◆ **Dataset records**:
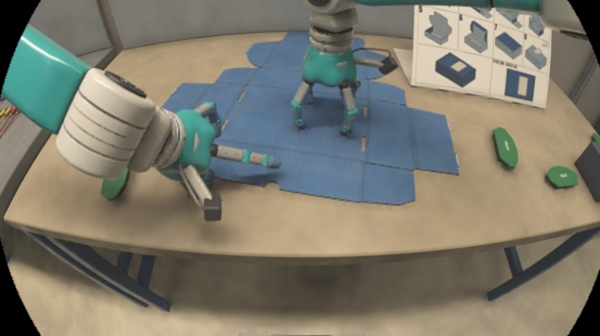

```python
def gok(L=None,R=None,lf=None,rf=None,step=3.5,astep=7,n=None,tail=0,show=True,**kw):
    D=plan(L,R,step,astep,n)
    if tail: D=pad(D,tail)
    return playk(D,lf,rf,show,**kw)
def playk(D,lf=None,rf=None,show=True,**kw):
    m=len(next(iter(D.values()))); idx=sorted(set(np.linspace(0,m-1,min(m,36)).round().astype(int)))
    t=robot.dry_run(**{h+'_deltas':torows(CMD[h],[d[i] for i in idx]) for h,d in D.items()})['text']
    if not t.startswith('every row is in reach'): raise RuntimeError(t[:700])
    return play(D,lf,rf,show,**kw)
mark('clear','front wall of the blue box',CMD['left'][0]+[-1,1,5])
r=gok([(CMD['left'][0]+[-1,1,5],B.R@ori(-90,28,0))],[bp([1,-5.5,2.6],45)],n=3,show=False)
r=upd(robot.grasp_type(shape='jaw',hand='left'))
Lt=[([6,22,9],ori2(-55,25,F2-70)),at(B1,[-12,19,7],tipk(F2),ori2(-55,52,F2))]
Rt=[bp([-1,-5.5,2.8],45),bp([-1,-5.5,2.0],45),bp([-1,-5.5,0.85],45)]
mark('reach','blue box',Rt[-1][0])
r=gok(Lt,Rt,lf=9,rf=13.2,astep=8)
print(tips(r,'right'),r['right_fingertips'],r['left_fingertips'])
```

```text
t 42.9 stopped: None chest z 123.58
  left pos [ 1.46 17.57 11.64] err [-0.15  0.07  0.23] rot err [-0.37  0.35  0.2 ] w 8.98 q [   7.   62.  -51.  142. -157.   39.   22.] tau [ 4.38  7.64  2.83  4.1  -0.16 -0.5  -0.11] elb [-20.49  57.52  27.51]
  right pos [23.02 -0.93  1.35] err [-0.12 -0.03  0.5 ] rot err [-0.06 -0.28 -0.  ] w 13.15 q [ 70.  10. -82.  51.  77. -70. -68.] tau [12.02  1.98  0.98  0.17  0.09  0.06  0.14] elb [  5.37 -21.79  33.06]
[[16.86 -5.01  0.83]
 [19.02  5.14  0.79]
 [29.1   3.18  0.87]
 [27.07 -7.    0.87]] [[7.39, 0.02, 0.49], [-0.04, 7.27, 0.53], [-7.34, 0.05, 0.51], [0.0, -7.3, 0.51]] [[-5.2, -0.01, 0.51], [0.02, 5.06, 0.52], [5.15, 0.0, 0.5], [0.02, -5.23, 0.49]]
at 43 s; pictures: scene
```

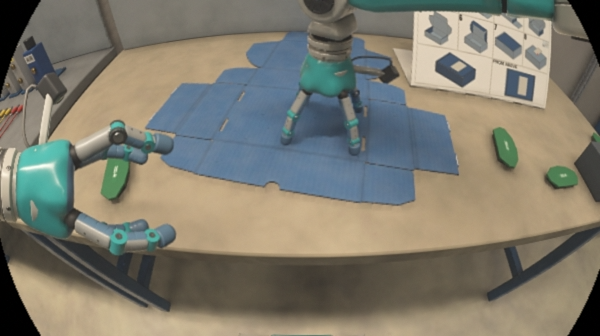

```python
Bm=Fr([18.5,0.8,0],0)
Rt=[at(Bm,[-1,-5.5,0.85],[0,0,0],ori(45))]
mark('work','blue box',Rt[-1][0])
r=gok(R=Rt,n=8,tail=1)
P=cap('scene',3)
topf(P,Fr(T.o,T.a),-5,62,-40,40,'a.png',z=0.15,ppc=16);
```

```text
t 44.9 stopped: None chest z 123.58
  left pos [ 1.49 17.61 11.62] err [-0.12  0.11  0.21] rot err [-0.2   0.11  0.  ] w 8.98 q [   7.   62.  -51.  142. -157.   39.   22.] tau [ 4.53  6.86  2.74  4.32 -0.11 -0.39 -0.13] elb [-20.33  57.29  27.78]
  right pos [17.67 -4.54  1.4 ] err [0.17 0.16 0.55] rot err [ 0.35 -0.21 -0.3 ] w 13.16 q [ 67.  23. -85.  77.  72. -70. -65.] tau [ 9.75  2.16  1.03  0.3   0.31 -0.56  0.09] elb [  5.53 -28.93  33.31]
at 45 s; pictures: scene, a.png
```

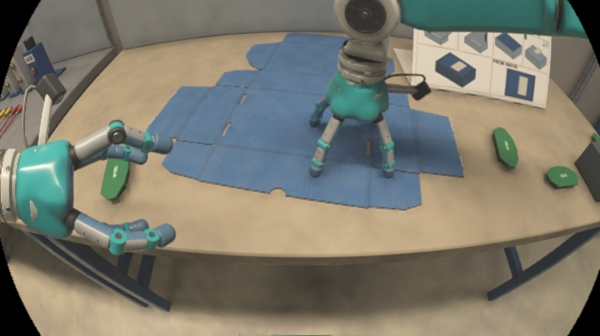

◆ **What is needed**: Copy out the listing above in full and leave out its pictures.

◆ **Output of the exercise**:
```python
def gok(L=None,R=None,lf=None,rf=None,step=3.5,astep=7,n=None,tail=0,show=True,**kw):
    D=plan(L,R,step,astep,n)
    if tail: D=pad(D,tail)
    return playk(D,lf,rf,show,**kw)
def playk(D,lf=None,rf=None,show=True,**kw):
    m=len(next(iter(D.values()))); idx=sorted(set(np.linspace(0,m-1,min(m,36)).round().astype(int)))
    t=robot.dry_run(**{h+'_deltas':torows(CMD[h],[d[i] for i in idx]) for h,d in D.items()})['text']
    if not t.startswith('every row is in reach'): raise RuntimeError(t[:700])
    return play(D,lf,rf,show,**kw)
mark('clear','front wall of the blue box',CMD['left'][0]+[-1,1,5])
r=gok([(CMD['left'][0]+[-1,1,5],B.R@ori(-90,28,0))],[bp([1,-5.5,2.6],45)],n=3,show=False)
r=upd(robot.grasp_type(shape='jaw',hand='left'))
Lt=[([6,22,9],ori2(-55,25,F2-70)),at(B1,[-12,19,7],tipk(F2),ori2(-55,52,F2))]
Rt=[bp([-1,-5.5,2.8],45),bp([-1,-5.5,2.0],45),bp([-1,-5.5,0.85],45)]
mark('reach','blue box',Rt[-1][0])
r=gok(Lt,Rt,lf=9,rf=13.2,astep=8)
print(tips(r,'right'),r['right_fingertips'],r['left_fingertips'])
```

```text
t 42.9 stopped: None chest z 123.58
  left pos [ 1.46 17.57 11.64] err [-0.15  0.07  0.23] rot err [-0.37  0.35  0.2 ] w 8.98 q [   7.   62.  -51.  142. -157.   39.   22.] tau [ 4.38  7.64  2.83  4.1  -0.16 -0.5  -0.11] elb [-20.49  57.52  27.51]
  right pos [23.02 -0.93  1.35] err [-0.12 -0.03  0.5 ] rot err [-0.06 -0.28 -0.  ] w 13.15 q [ 70.  10. -82.  51.  77. -70. -68.] tau [12.02  1.98  0.98  0.17  0.09  0.06  0.14] elb [  5.37 -21.79  33.06]
[[16.86 -5.01  0.83]
 [19.02  5.14  0.79]
 [29.1   3.18  0.87]
 [27.07 -7.    0.87]] [[7.39, 0.02, 0.49], [-0.04, 7.27, 0.53], [-7.34, 0.05, 0.51], [0.0, -7.3, 0.51]] [[-5.2, -0.01, 0.51], [0.02, 5.06, 0.52], [5.15, 0.0, 0.5], [0.02, -5.23, 0.49]]
at 43 s; pictures: scene
```


```python
Bm=Fr([18.5,0.8,0],0)
Rt=[at(Bm,[-1,-5.5,0.85],[0,0,0],ori(45))]
mark('work','blue box',Rt[-1][0])
r=gok(R=Rt,n=8,tail=1)
P=cap('scene',3)
topf(P,Fr(T.o,T.a),-5,62,-40,40,'a.png',z=0.15,ppc=16);
```

```text
t 44.9 stopped: None chest z 123.58
  left pos [ 1.49 17.61 11.62] err [-0.12  0.11  0.21] rot err [-0.2   0.11  0.  ] w 8.98 q [   7.   62.  -51.  142. -157.   39.   22.] tau [ 4.53  6.86  2.74  4.32 -0.11 -0.39 -0.13] elb [-20.33  57.29  27.78]
  right pos [17.67 -4.54  1.4 ] err [0.17 0.16 0.55] rot err [ 0.35 -0.21 -0.3 ] w 13.16 q [ 67.  23. -85.  77.  72. -70. -65.] tau [ 9.75  2.16  1.03  0.3   0.31 -0.56  0.09] elb [  5.53 -28.93  33.31]
at 45 s; pictures: scene, a.png
```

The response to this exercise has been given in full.